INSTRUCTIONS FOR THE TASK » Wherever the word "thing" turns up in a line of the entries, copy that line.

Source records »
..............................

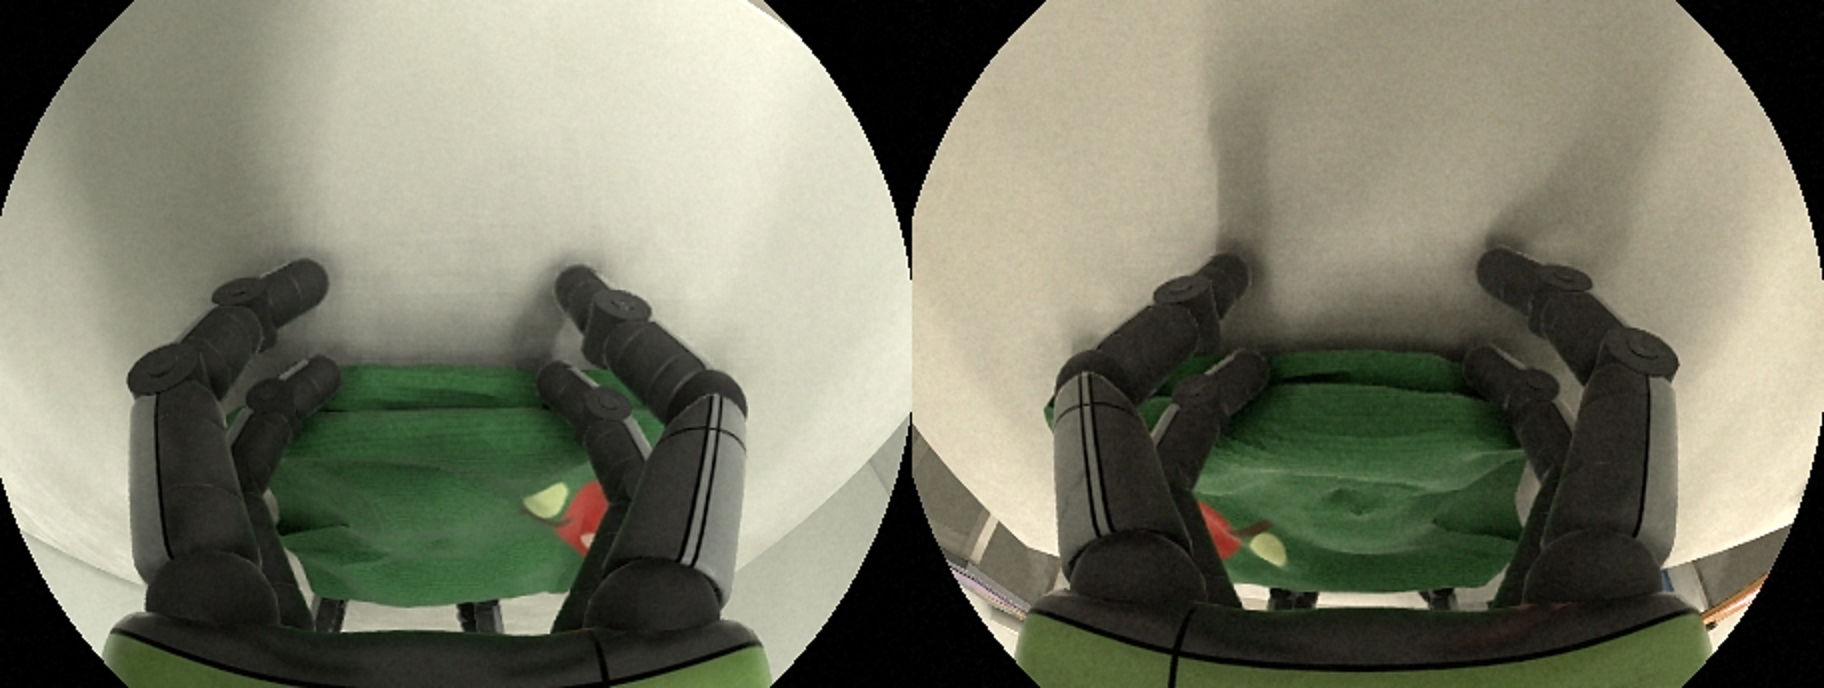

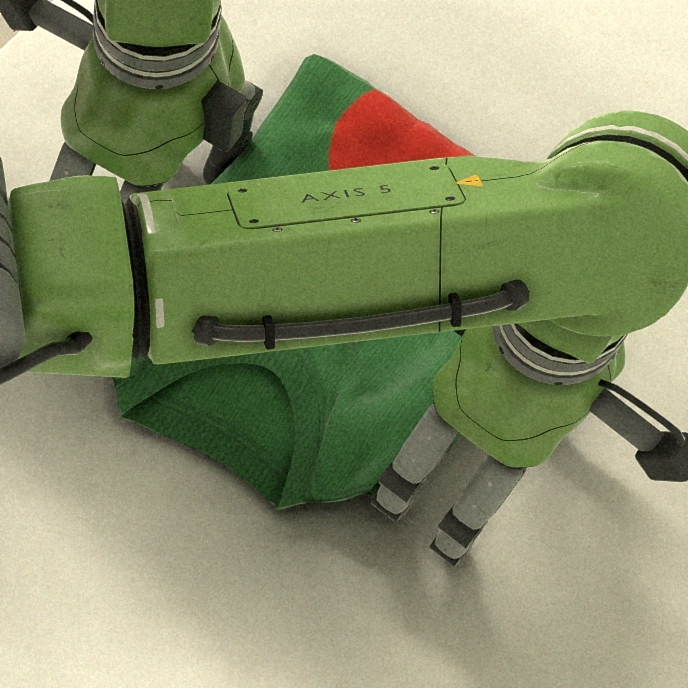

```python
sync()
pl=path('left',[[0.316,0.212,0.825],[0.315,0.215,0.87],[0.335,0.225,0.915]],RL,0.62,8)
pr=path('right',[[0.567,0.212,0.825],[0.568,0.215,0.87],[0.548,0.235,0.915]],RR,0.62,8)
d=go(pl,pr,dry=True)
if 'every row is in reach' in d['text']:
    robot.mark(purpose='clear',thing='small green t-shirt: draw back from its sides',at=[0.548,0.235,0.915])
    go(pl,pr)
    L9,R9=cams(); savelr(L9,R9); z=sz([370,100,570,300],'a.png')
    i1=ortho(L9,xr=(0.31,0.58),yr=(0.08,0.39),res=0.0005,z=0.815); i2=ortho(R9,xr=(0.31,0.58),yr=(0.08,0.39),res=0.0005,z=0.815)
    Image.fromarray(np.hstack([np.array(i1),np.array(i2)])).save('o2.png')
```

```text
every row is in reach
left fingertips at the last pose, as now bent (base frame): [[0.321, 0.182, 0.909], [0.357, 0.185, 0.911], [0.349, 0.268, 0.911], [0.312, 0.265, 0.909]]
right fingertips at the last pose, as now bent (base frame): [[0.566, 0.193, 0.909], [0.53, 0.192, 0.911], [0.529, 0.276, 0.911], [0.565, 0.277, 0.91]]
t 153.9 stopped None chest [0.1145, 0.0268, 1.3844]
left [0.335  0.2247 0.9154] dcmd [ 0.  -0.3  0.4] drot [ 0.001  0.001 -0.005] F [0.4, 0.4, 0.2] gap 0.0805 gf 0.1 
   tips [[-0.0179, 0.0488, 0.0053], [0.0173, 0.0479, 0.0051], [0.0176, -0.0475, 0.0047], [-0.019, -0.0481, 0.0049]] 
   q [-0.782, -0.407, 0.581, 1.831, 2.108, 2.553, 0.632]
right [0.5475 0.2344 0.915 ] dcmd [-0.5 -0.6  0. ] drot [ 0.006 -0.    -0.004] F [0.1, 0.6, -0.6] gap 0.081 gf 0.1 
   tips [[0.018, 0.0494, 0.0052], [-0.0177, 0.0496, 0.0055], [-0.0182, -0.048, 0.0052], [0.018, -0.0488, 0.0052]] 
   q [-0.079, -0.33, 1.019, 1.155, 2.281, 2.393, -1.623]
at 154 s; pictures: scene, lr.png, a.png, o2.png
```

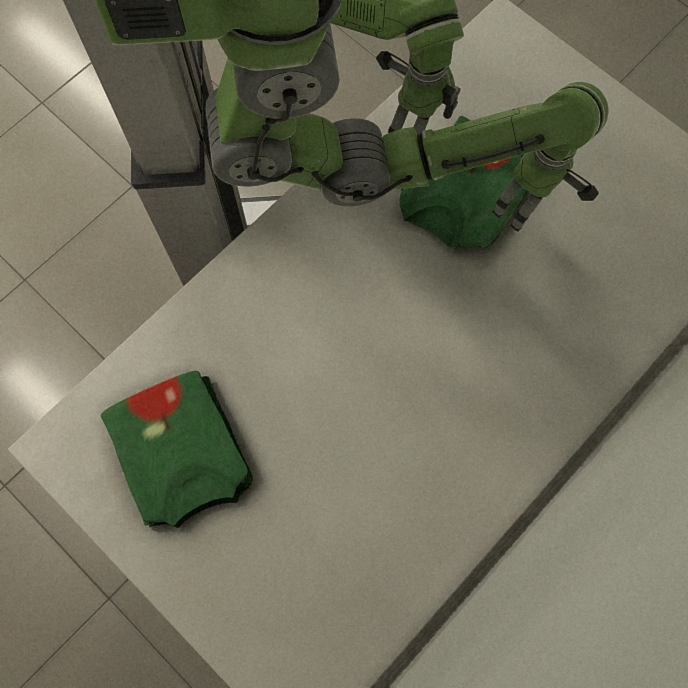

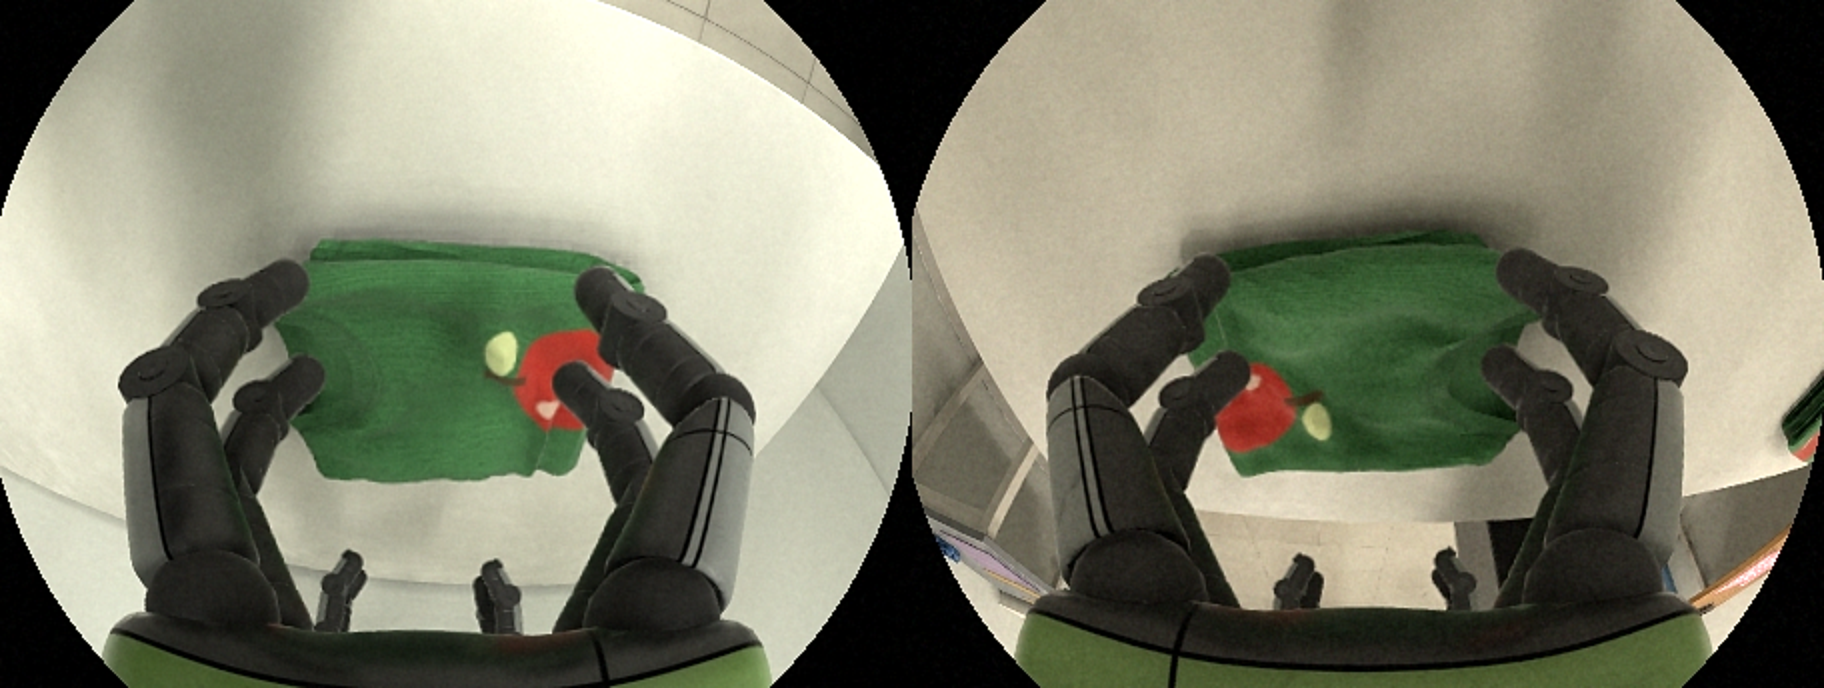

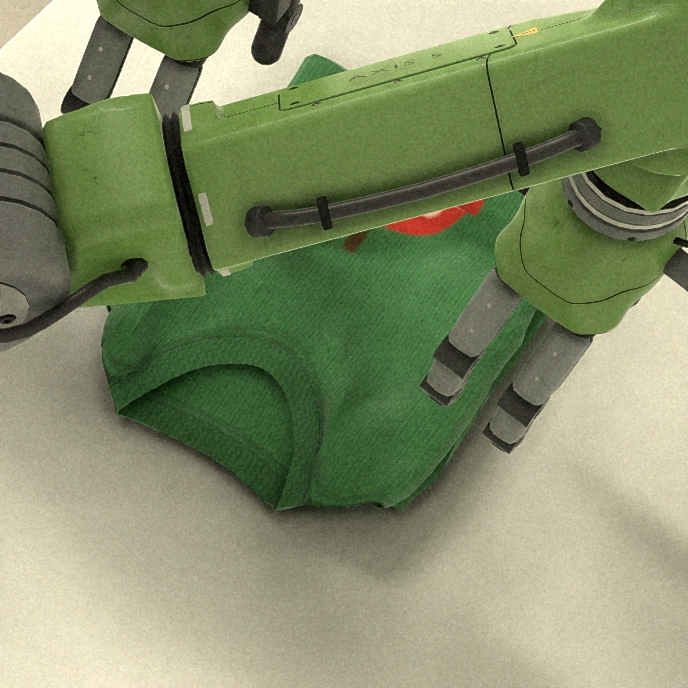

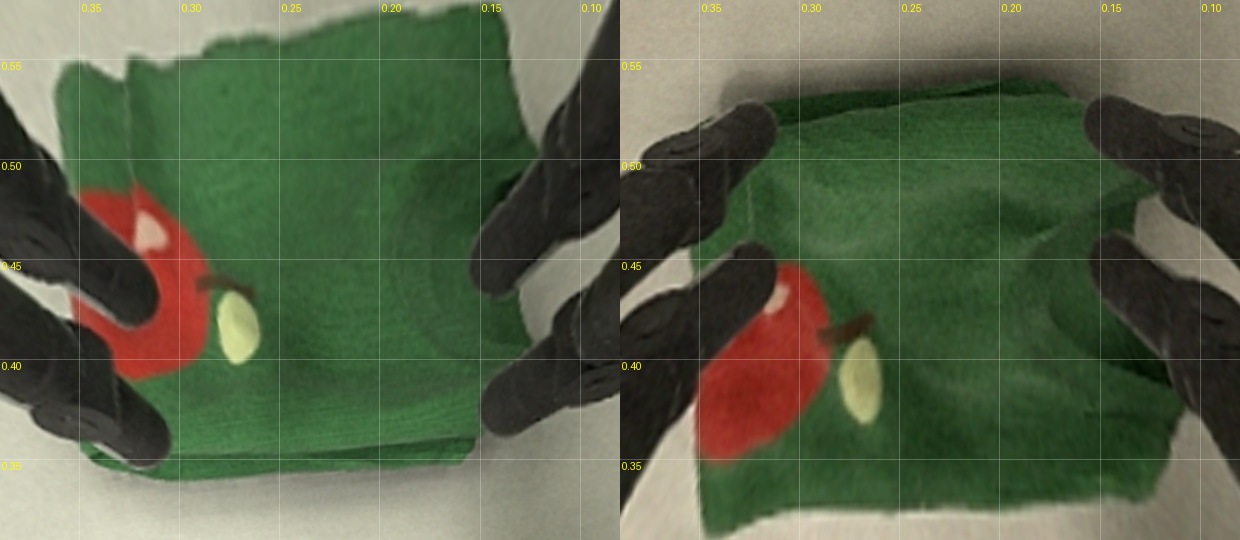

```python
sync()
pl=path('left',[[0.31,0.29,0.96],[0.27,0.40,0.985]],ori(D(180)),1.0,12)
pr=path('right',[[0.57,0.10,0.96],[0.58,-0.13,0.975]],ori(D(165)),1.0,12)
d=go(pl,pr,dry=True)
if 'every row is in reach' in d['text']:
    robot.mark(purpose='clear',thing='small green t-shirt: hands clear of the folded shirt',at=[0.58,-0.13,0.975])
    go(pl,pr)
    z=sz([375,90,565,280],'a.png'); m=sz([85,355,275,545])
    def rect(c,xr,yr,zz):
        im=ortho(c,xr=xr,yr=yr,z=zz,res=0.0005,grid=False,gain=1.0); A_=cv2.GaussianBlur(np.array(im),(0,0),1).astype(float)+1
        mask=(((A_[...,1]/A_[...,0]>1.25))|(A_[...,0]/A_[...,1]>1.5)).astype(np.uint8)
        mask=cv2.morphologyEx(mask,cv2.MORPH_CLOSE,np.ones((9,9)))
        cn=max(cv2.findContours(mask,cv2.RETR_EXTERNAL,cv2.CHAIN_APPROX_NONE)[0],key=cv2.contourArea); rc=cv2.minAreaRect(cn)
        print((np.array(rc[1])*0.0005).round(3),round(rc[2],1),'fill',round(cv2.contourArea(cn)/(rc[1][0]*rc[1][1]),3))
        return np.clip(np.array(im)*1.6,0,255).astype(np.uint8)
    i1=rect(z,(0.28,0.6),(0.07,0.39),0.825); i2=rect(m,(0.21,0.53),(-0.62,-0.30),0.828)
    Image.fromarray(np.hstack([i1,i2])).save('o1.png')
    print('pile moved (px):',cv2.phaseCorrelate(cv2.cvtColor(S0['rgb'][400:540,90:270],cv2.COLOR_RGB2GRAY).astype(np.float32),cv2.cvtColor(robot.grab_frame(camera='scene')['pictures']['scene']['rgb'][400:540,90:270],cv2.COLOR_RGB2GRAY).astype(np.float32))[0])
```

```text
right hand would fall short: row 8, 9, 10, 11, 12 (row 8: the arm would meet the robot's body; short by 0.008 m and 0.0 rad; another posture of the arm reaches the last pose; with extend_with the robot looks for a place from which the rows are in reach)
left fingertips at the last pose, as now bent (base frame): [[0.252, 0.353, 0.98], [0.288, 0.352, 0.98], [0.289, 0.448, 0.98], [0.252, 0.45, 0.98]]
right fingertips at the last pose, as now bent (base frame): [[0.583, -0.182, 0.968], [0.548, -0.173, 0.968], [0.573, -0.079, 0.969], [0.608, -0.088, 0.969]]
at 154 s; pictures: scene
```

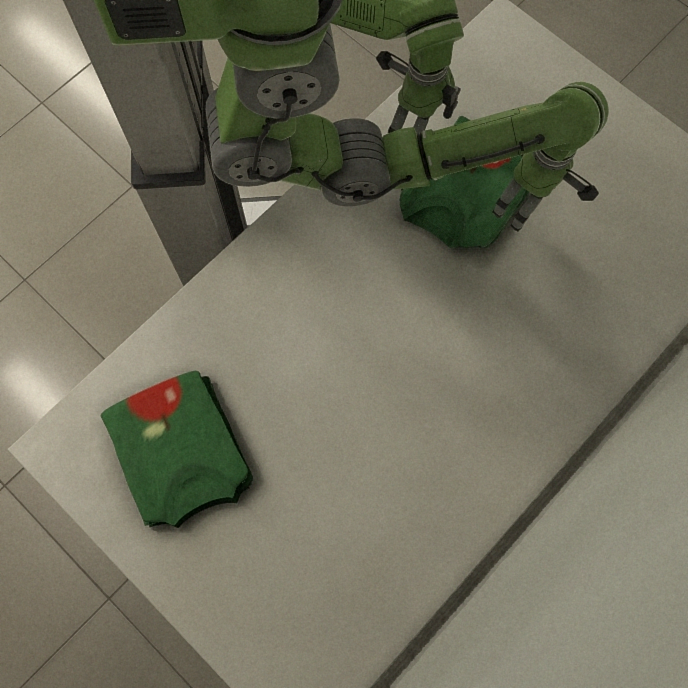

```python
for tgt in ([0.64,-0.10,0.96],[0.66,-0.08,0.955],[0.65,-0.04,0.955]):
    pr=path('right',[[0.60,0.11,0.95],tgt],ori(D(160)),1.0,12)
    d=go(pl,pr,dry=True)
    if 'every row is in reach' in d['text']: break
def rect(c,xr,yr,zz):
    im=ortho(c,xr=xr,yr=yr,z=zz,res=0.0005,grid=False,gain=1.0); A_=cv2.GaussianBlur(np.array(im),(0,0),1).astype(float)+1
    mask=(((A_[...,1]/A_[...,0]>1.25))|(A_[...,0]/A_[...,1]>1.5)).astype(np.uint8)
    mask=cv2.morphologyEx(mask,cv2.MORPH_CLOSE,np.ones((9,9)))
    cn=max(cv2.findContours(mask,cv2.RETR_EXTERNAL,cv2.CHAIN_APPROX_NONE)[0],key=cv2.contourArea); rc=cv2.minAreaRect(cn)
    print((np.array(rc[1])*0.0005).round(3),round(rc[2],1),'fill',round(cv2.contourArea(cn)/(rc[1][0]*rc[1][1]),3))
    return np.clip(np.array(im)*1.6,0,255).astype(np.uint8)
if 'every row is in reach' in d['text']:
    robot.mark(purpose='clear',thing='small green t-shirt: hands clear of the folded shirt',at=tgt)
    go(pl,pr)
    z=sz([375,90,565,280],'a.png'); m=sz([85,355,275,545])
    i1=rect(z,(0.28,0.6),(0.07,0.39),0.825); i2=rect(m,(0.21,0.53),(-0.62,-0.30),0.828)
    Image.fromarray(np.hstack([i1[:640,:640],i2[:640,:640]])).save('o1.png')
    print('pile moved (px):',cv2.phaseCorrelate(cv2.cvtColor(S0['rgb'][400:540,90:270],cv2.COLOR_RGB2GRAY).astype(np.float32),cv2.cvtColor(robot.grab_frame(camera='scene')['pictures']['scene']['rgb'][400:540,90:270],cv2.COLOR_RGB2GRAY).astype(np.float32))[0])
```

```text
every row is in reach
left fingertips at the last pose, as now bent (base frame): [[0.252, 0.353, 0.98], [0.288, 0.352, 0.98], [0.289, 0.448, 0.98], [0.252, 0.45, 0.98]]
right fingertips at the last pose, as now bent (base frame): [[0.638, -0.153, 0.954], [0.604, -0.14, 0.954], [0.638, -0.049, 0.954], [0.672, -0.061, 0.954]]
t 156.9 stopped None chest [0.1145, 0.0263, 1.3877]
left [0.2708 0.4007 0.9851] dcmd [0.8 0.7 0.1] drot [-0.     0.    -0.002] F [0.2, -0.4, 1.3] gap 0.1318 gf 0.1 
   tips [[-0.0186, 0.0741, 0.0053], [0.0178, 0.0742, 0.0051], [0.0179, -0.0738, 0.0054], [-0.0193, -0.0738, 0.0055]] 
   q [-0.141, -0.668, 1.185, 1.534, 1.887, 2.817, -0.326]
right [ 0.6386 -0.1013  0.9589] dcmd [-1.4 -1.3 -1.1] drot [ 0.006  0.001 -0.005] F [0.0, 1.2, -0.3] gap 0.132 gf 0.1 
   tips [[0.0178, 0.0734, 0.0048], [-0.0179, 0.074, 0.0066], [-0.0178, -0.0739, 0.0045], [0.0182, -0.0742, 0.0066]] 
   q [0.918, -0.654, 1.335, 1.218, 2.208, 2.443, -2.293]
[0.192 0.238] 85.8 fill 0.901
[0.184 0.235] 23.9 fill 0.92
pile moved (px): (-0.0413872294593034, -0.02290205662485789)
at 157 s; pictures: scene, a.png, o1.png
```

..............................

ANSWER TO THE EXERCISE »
    robot.mark(purpose='clear',thing='small green t-shirt: draw back from its sides',at=[0.548,0.235,0.915])
    robot.mark(purpose='clear',thing='small green t-shirt: hands clear of the folded shirt',at=[0.58,-0.13,0.975])
    robot.mark(purpose='clear',thing='small green t-shirt: hands clear of the folded shirt',at=tgt)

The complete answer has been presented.